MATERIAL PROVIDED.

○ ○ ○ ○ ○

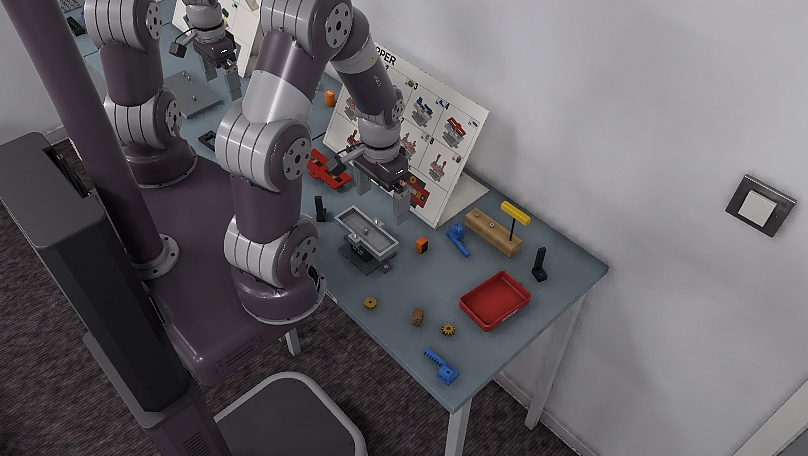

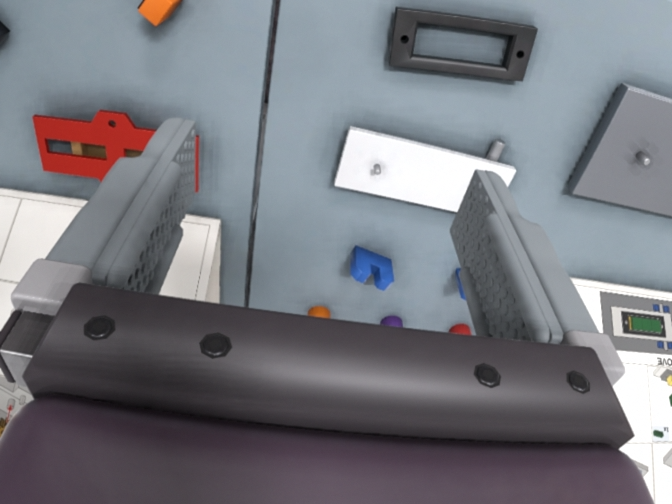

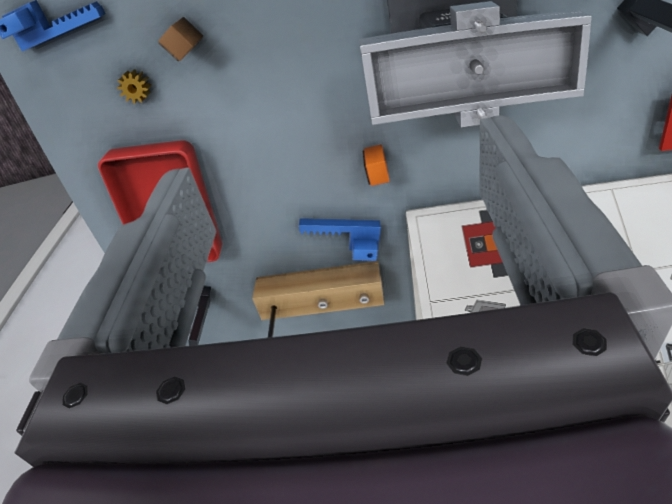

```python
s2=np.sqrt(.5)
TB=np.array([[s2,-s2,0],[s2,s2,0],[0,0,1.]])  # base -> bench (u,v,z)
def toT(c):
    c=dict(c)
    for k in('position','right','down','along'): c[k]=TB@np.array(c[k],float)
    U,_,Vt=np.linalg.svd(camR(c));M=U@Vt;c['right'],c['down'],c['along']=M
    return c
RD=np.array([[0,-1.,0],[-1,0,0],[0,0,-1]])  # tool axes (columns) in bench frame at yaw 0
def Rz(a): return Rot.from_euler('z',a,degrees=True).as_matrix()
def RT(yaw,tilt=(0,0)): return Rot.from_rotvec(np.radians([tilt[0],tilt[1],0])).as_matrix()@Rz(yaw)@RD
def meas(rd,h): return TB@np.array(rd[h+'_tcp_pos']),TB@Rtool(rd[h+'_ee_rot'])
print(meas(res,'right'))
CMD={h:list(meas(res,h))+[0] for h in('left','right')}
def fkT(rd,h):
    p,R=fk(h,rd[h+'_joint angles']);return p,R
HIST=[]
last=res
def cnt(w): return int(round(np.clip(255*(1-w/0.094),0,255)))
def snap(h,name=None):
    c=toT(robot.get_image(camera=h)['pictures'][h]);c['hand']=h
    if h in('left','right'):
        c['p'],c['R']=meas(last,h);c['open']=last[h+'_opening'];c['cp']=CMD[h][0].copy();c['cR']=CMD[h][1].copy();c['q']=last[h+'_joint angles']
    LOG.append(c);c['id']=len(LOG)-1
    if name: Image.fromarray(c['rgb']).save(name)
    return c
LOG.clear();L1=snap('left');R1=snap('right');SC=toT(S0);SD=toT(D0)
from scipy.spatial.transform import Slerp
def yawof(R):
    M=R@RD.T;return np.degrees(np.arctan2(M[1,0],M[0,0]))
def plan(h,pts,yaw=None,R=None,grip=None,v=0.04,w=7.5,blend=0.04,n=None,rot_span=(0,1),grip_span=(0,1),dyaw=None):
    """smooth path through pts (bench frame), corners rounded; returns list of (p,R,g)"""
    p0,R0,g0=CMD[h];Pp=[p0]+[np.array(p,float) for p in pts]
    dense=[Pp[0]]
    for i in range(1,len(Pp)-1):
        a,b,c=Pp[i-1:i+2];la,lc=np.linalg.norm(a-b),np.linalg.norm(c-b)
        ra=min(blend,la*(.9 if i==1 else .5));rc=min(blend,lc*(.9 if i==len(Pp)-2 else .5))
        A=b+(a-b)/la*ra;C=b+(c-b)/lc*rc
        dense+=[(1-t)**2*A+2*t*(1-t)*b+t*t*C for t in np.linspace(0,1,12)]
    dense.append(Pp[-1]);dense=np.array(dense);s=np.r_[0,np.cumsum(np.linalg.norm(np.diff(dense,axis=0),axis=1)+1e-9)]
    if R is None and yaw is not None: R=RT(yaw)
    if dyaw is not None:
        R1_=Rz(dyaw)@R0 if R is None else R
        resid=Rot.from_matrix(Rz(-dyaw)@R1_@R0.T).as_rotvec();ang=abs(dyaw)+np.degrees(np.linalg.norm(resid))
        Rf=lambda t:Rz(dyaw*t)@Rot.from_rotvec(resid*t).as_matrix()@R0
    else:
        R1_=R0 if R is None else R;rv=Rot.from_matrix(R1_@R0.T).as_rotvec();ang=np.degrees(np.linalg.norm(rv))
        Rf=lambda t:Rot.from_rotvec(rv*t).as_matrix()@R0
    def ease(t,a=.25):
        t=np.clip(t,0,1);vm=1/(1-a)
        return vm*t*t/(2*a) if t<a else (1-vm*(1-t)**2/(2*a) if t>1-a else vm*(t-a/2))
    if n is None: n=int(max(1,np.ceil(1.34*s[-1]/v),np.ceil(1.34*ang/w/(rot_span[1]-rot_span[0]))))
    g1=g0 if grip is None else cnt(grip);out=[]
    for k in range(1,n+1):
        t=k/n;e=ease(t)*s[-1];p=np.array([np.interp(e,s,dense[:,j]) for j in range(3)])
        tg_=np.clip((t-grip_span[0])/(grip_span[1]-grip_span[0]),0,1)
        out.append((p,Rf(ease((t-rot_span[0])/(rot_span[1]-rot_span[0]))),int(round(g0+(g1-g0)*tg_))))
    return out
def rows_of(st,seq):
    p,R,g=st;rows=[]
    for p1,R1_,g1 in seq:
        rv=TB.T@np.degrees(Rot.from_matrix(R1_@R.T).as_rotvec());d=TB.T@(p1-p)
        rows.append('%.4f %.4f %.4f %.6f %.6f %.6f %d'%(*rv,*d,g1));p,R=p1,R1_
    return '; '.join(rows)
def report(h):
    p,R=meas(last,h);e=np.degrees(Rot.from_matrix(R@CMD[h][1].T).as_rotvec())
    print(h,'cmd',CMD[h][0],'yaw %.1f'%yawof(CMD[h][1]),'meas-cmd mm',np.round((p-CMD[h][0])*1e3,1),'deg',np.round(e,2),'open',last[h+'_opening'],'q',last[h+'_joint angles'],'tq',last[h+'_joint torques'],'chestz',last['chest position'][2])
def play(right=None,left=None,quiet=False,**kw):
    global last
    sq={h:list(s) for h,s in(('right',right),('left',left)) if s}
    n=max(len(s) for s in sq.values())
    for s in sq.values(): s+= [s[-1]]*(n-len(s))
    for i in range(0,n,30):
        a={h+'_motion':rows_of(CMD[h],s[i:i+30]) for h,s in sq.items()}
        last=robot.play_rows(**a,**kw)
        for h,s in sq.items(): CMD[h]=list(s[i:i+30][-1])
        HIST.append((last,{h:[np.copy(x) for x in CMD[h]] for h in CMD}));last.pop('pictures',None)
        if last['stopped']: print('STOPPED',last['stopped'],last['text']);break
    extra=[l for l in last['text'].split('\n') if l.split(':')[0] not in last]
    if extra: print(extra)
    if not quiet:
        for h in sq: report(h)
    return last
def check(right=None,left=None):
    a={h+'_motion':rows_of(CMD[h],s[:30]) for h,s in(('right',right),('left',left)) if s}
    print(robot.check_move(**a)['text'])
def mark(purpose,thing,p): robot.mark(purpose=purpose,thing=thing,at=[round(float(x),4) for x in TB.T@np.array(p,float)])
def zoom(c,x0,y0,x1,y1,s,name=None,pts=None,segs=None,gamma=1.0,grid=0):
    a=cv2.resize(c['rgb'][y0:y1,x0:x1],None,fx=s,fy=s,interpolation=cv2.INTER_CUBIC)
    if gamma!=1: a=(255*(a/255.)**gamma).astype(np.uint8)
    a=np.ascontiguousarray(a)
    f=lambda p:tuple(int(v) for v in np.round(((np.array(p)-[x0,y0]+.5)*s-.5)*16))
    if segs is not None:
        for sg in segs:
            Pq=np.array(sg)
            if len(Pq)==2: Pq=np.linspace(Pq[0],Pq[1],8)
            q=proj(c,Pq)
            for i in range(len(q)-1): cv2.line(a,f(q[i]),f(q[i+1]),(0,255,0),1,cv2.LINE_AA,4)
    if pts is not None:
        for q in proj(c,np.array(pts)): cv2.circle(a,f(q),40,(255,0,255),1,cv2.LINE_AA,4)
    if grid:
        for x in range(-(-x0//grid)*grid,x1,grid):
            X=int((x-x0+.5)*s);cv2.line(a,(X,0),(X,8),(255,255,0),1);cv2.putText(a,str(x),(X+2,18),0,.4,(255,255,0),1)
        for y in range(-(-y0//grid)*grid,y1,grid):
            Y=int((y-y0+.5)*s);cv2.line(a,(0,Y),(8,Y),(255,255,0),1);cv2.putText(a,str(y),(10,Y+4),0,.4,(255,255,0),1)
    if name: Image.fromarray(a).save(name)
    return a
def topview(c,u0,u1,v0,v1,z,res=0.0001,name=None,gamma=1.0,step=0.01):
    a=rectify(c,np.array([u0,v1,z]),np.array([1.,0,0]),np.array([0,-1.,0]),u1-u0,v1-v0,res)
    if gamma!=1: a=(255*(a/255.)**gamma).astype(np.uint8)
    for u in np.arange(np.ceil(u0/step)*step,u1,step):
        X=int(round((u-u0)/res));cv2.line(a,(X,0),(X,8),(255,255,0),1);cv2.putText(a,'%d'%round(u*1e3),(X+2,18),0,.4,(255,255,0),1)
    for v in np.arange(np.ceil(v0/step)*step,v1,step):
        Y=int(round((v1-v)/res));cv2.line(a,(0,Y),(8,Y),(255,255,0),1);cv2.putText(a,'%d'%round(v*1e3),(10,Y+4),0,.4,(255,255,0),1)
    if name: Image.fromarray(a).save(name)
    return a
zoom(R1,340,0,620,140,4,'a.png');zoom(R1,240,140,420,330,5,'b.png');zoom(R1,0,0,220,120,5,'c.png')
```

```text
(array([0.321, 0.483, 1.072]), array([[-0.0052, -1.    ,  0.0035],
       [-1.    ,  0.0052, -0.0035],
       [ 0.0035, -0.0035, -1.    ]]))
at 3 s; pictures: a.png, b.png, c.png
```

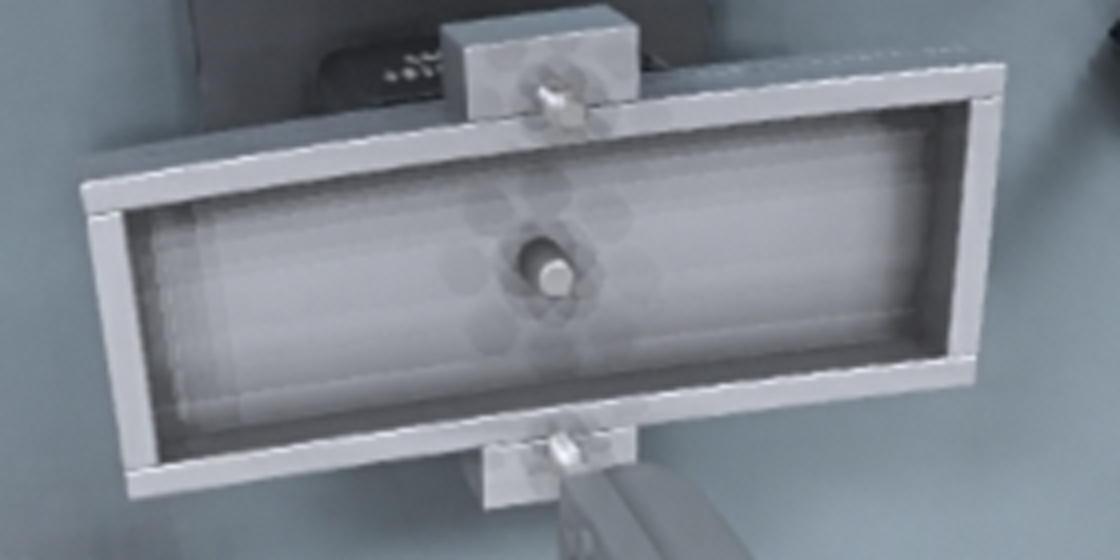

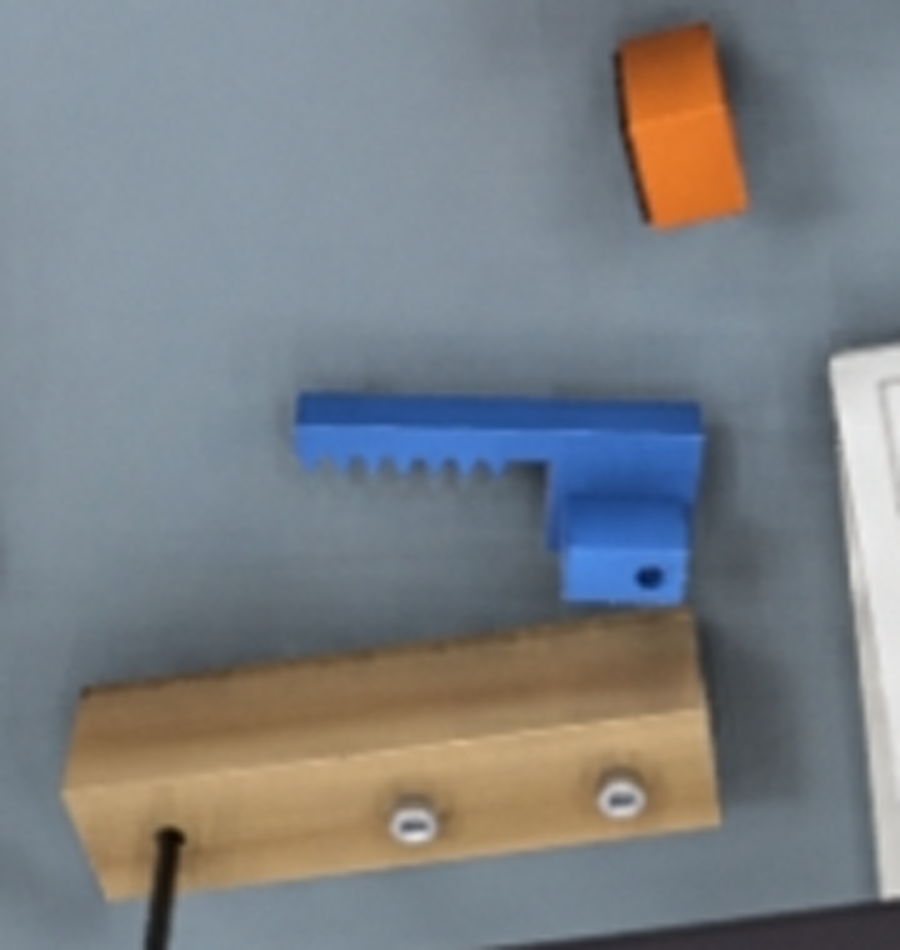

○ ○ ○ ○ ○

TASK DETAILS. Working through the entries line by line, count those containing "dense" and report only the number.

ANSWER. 4